The worldwide drinking water situation drives Esther Kaiser in many of her songs: “Salty River” has a central meaning here and is represented in two different versions on the album. The first version (track 5) lives from a sparse instrumentation in a duo with Tino Derado on accordion and Esther Kaiser on synthesizer and glockenspiel. Kaiser’s text has a double meaning: once, in a literal sense, it is about the salinization of a former freshwater river. In the metaphorical sense, it is simultaneously about a river of tears. “As already mentioned, the book „The end of the ocean” by Maja Lunde touched and affected me deeply. The song “Salty River” was probably born from an inner image that arose in me while reading the book. I am especially happy to have the piece again in the form of an epilogue in a very special instrumentation at the end of the album: With the string quartet „Die Nixen“ („The Mermaids“) in an arrangement by my longtime friend and brother-in-law Sven Klammer and with the wonderful Sebastian Studnitzky on trumpet” tells the singer.

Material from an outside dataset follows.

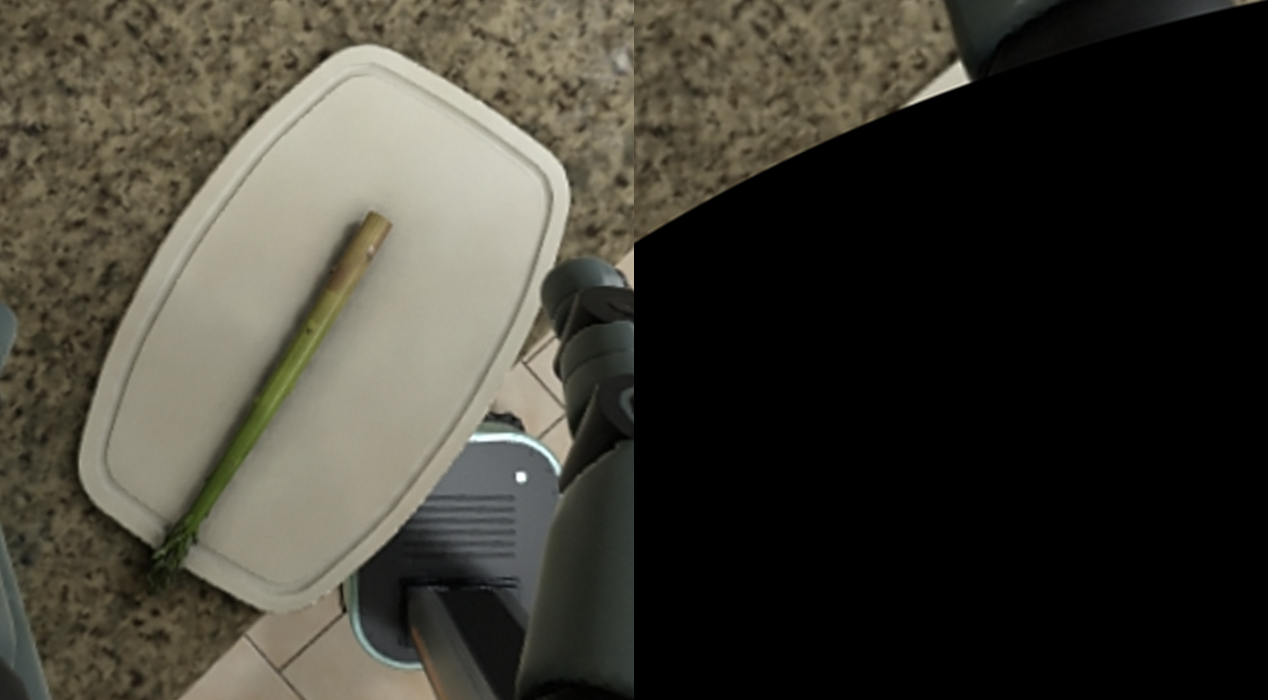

“I’m very happy at all about my musical guests on this album,” says the singer. “It literally “fell into place” in the course of the album production that I met the “Nixen” during a joint concert project under the direction of Sven Klammer in the spring of 2021; also the oboist Marie-Christine Gitman came into my life during a joint production at the end of 2020 and I knew immediately that she was the right one for my piece “The Red Sea”, which I had imagined from the beginning with oboe. And I’ve wanted to do something together with Sebastian Studnitzky for a long time; I wanted exactly his sound and musical sense for the title track “Water” and the epilogue “Salty River” – his distinctive timbre practically forms the framework of the album.”

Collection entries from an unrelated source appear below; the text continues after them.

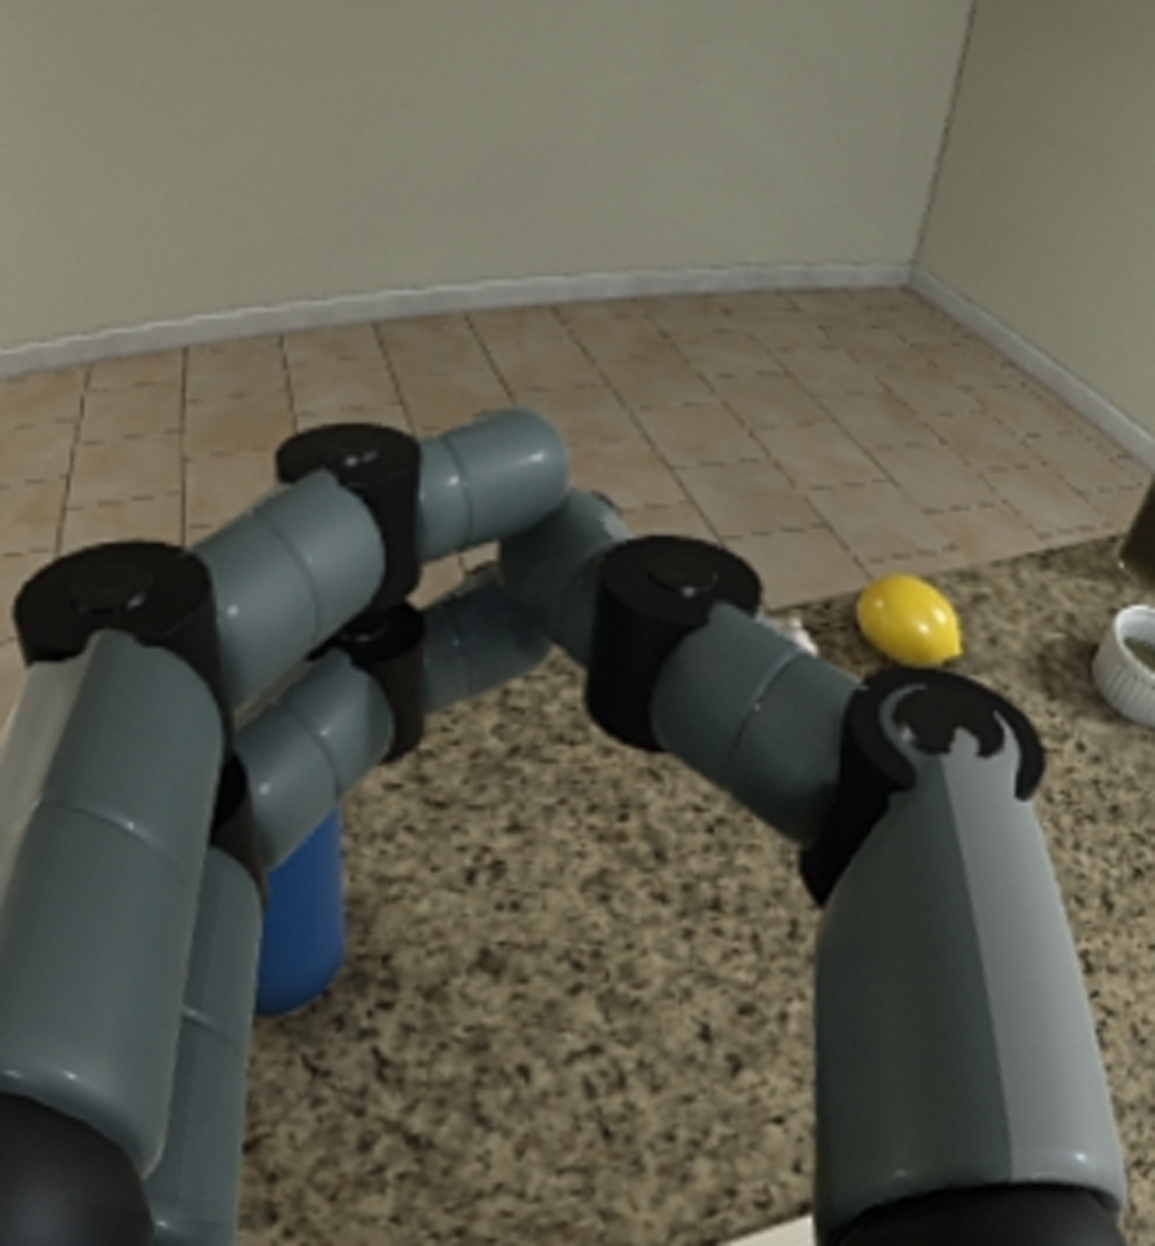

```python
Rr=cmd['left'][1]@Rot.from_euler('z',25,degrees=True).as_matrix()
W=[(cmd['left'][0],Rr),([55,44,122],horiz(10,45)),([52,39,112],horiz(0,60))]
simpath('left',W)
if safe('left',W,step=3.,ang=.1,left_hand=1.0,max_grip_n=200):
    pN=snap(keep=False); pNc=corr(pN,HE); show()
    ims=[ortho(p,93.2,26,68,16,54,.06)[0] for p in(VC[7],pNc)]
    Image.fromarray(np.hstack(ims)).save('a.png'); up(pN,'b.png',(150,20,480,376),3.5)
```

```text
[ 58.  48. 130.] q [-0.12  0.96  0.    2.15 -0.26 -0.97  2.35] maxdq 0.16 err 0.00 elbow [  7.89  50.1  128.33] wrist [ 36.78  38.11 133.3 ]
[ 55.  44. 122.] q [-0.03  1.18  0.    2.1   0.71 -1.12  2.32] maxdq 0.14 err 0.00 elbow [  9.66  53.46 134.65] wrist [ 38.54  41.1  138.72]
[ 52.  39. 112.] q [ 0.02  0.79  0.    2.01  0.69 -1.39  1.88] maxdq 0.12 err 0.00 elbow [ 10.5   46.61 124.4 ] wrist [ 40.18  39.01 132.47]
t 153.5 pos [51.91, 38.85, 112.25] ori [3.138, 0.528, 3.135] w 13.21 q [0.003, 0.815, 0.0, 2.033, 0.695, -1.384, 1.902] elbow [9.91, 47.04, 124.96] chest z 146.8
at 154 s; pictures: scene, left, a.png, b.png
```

Another striking sound feature of “Water” is the spherical, almost supernatural-sounding glass harp, played by Esther Kaiser herself.

“If you ask me now how it came about and whether I had planned it that way for the album from the beginning, I can only say: no, it was a relatively spontaneous but all the more compelling idea I had after we were already in the studio as a band… One day I was researching the topic of “water-powered instruments” and suddenly found it absolutely compelling to experiment with it on the record as well. So to take up the theme of “water” also in the sound, of course also in the awareness that this can easily slide into the kitschy or esoteric” Esther Kaiser continues. “I hope we haven’t crossed that fine line,” she laughs.

“I just wanted to experiment a lot with new sounds on this album; I play my composition “The Sailor” as a solo piece with synthesizer and vocal sound effects live just as I recorded it for the album. This is a wonderful challenge for me and a great feeling of musical “self-efficacy.”

As on her previous album, “Songs of Courage,” Kaiser’s lyrics repeatedly include political statements and sometimes sharp-tongued comments, but she never exempts herself from the criticism expressed.

In “Don’t we know better”, the song that Marc Muellbauer contributed to the album, you can literally see the populist, self-satisfied state leaders that Kaiser addresses, who treat beauty and nature insensitively and disrespectfully and only have their own profit in mind. At the same time, the self-critical question is asked “Would we do better – better than they do?” – “Would we ourselves really do better?” In Esther Kaiser’s work, socio-political criticism and self-reflection always go hand in hand. It is therefore only consistent that the interlude before Muellbauer’s composition, freely improvised by bass and drums, with its title “Die Flut” (The Flood) refers to the current flood disaster of 2021 in Germany.

Between the songs of the album there are always short so-called “interludes”, many of them freely improvised at the moment of recording; some of them, like the miniature song by Esther Kaiser titled “Raindance”, recorded solo with loops and kalimba, almost a kind of multi-layered, organized sound installation.  In different ways, all of the Interludes have something to do with water in a literal or metaphorical sense. Thus, the titles of these musical miniatures also repeatedly point to the theme of the album, such as “Vesi” or “Maji”: in Finnish and in Swahili, this means „water”.